Mais, dira-t-on, cette fureur de tout réglementer est une maladie gallicane. Le défaut d’initiative individuelle en est la conséquence. Nous voulons y porter remède et imiter cette race anglo-saxonne, où l’État a des pouvoirs restreints, mais où l’activité des particuliers, même pour les objets d’intérêt général, accomplit des merveilles. — Il faut voir avec quelle verve et quelle connaissance des faits Dupont-White répond à l’objection ; il écrit à ce sujet un chapitre, le quatrième de son livre, où s’accumulent les documens, les citations, les énumérations de lois et de décrets. En Angleterre, il est vrai, le moyen âge et son régime individualiste s’est perpétué ; l’œuvre du progrès s’est faite par les castes ; mais ce n’était qu’un retard momentané. Pour faire face aux nécessités créées par la civilisation moderne, les lois se multiplient, les attributions du pouvoir central sont augmentées bien plus rapidement qu’en France, car il faut rattraper le temps perdu.
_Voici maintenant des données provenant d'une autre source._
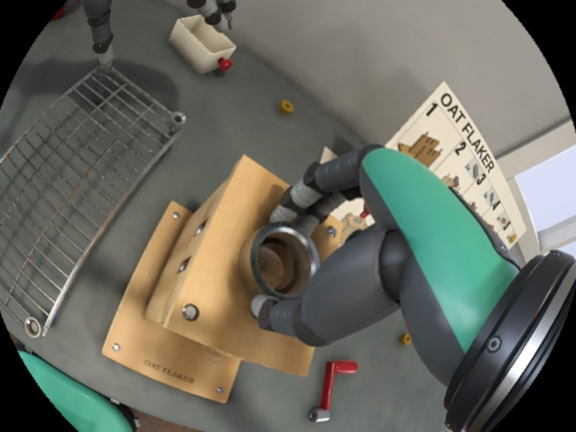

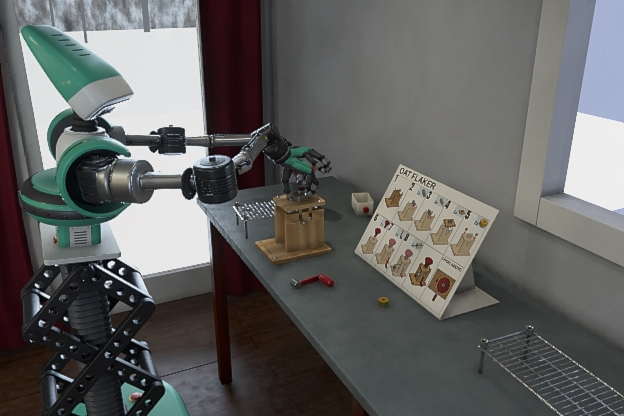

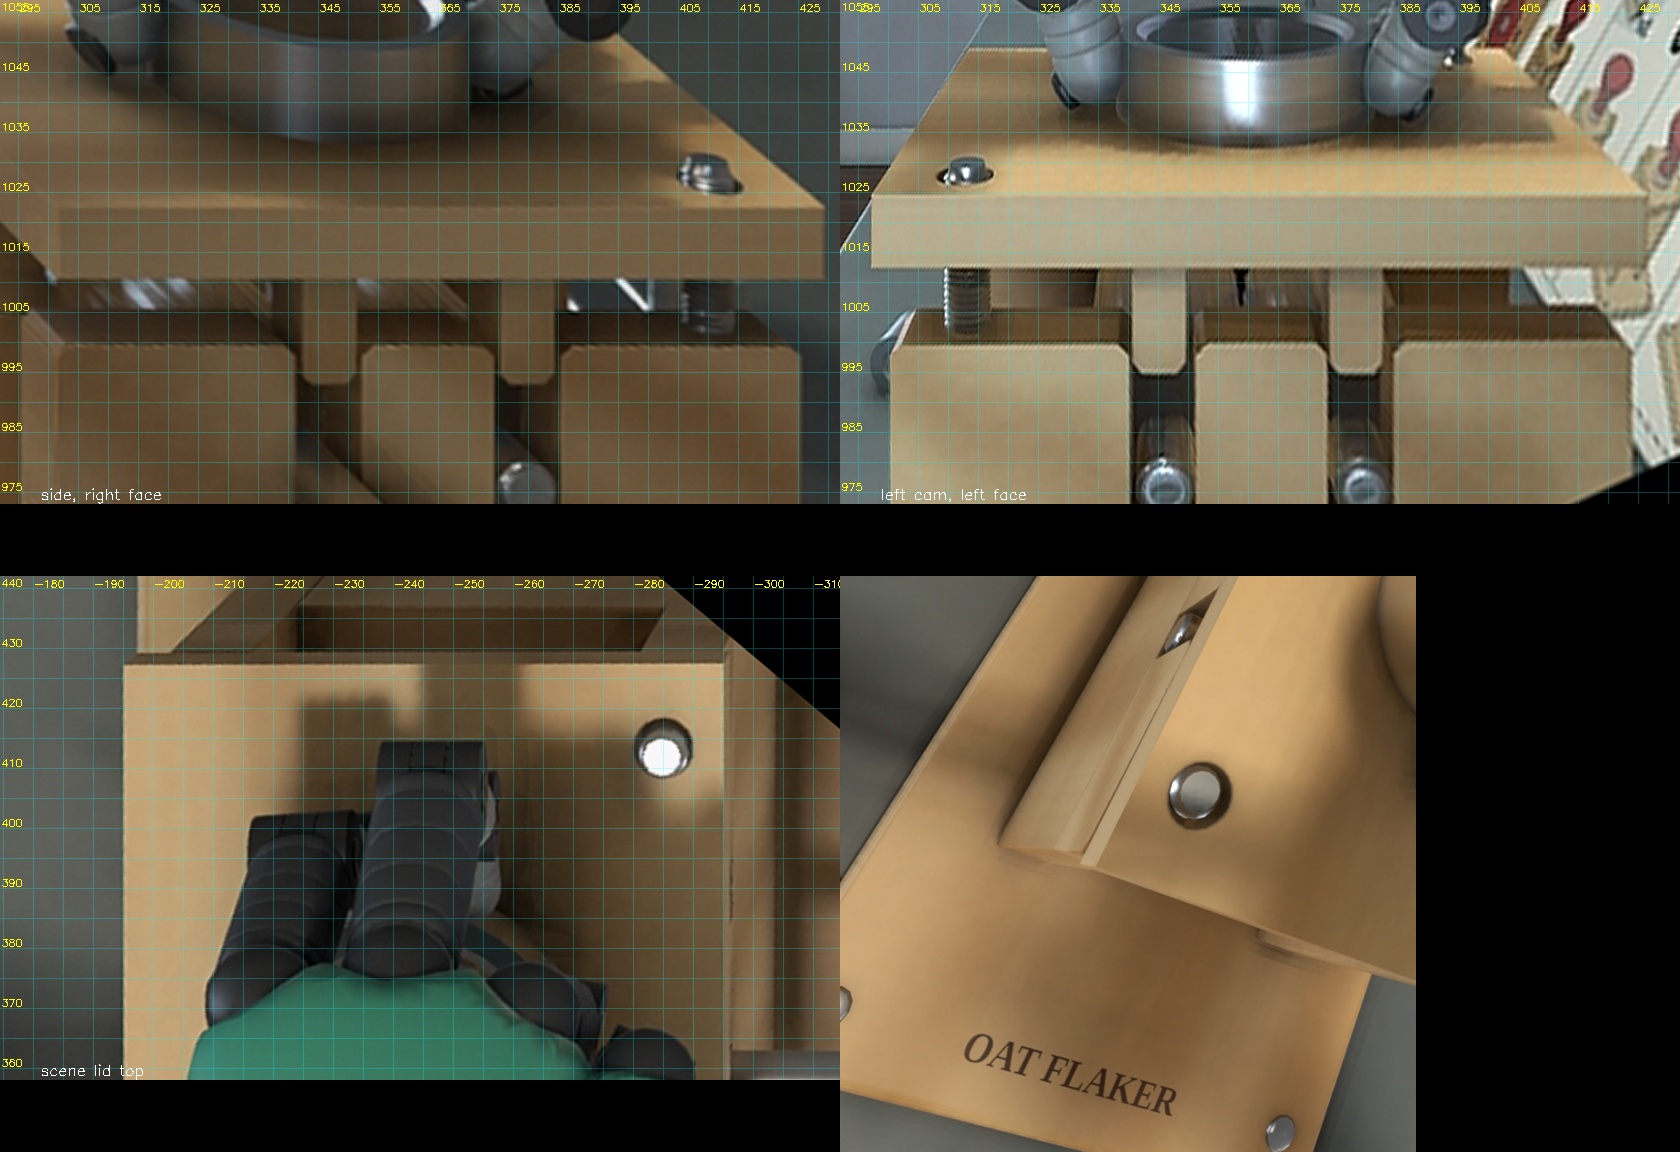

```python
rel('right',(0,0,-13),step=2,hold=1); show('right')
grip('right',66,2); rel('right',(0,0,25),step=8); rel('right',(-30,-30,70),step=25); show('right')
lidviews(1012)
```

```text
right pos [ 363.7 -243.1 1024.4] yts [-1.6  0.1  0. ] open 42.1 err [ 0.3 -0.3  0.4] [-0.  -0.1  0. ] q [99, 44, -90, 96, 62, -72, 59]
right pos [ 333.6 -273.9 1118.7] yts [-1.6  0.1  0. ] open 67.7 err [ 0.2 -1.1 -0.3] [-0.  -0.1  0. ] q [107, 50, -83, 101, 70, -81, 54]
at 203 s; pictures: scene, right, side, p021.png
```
On y fait du règlement, de la centralisation, de la tutelle avec fureur, et avec des bills d’une véhémence parfois féroce. L’auteur cite, avec leur date, tous les actes qui ont pour but de brider et d’organiser l’activité individuelle. Et afin qu’on ne l’accuse pas d’obéir à un esprit de système, il invoque les témoignages de deux autorités incontestées : « Notre confiance dans l’intérêt privé a baissé, dit le principal organe de l’école individualiste, l’Economist. Devons-nous imiter nos voisins du continent et nous confier à l’État plus que nous ne l’avons fait ? C’est une sérieuse question que la théorie résout négativement et la pratique affirmativement. L’expérience nous dit bien ce que l’on risque à placer sous le contrôle des lois l’industrie créatrice de la richesse ; mais le public demande impérieusement et incessamment l’intervention de la législature. » Et Vivien dit dans ses Études administratives : « L’Angleterre elle-même, à mesure que ses pouvoirs locaux échappent davantage aux mains de l’aristocratie, sent la nécessité de se rapprocher du système de centralisation. »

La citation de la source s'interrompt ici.